Professor Ashish Dutta from IIT Kanpur and professor KJ Maria Das from SGPGI, Lucknow have developed a programmable 3D robotic motion platform for the quality assurance of respiratory motion management techniques in radiation therapy. The 3D robotic platform can simulate human lung motion during breathing can deliver focused radiation to cancer patients. The program was conceived with support from the Advanced Manufacturing Technologies program of the Department of Science and Technology, Government of India and is currently under final testing in SGPGIMS, Lucknow.

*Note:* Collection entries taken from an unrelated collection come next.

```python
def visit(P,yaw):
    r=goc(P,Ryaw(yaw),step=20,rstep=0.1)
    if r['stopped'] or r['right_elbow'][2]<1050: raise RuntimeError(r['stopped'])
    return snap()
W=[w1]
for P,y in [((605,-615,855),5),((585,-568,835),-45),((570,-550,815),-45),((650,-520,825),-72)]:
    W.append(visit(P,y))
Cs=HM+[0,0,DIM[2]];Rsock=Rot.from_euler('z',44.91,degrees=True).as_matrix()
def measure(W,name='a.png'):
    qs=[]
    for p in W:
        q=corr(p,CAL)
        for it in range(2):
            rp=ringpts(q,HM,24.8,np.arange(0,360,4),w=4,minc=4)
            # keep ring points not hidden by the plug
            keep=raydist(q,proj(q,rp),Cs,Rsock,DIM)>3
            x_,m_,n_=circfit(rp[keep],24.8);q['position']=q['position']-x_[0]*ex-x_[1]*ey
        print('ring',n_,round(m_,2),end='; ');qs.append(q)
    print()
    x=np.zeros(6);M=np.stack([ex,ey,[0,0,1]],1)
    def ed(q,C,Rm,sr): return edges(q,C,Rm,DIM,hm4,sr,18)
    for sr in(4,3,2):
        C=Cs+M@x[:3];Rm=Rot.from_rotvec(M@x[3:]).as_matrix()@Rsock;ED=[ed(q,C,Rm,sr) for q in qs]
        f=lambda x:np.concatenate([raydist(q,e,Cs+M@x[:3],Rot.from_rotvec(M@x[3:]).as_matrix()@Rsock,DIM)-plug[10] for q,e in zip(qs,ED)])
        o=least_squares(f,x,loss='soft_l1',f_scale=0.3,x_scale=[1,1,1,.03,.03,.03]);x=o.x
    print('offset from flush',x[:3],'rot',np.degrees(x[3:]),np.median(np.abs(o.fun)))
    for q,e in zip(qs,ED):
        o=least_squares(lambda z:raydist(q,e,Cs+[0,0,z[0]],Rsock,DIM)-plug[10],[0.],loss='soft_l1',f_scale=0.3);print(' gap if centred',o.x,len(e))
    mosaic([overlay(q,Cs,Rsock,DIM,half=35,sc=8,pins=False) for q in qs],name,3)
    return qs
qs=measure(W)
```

“This 3D robotic platform shall enable doctors to simulate the lung motion of a cancer patient, which in turn will help verify the delivery of focused radiation in the upper abdomen or thoracic region. The focused radiation for a patient could be further customised by simulating the lung movement of individual patients and then orienting the radiation delivery so that it can be more effective with minimal dosage to adjoining tissue,” said Abhay Karandikar, director, IIT Kanpur.
How to IIT Kanpur and SGPGI 3D Robotic Platform Works
The 3D robotic platform is more affordable than other imported products available in the market and the phantom can be programmed to produce different types of human lung motion during breathing. The phantom is part of a platform not only emulates the human lung motion as a patient is breathing but can also be used to check if the radiation is being correctly focussed on a moving target.
The phantom is placed inside a CT scanner on the bed in place of the human, and it emulates human lung motion as it is irradiated during therapy. During irradiation, consistently high-quality images of advanced 4D radiation therapy treatments are obtained with minimum exposure of the patients and workers. Before the targeted radiation is delivered to a human subject, its effectiveness in focusing only on the tumor is checked with this phantom, said a statement from DST.
The major part of the phantom is a dynamic platform over which any dosimetric or imaging quality assurance devices can be placed, and the platform can mimic 3D tumor motion by using three independent stepper-motor systems. This platform is placed on the bed where the patient lays down during radiation therapy. As the phantom emulates the lung movement, a moving or gating window is used to focus the radiation from the radiation machine on the moving tumour. Detectors placed in the phantom help detect whether the radiation is localised on the tumour, and the dose effectiveness is checked during therapy.
The innovators are further trying to commercialize the product, which can be used in place of the overseas model that is very much more expensive and does not give access to the control software.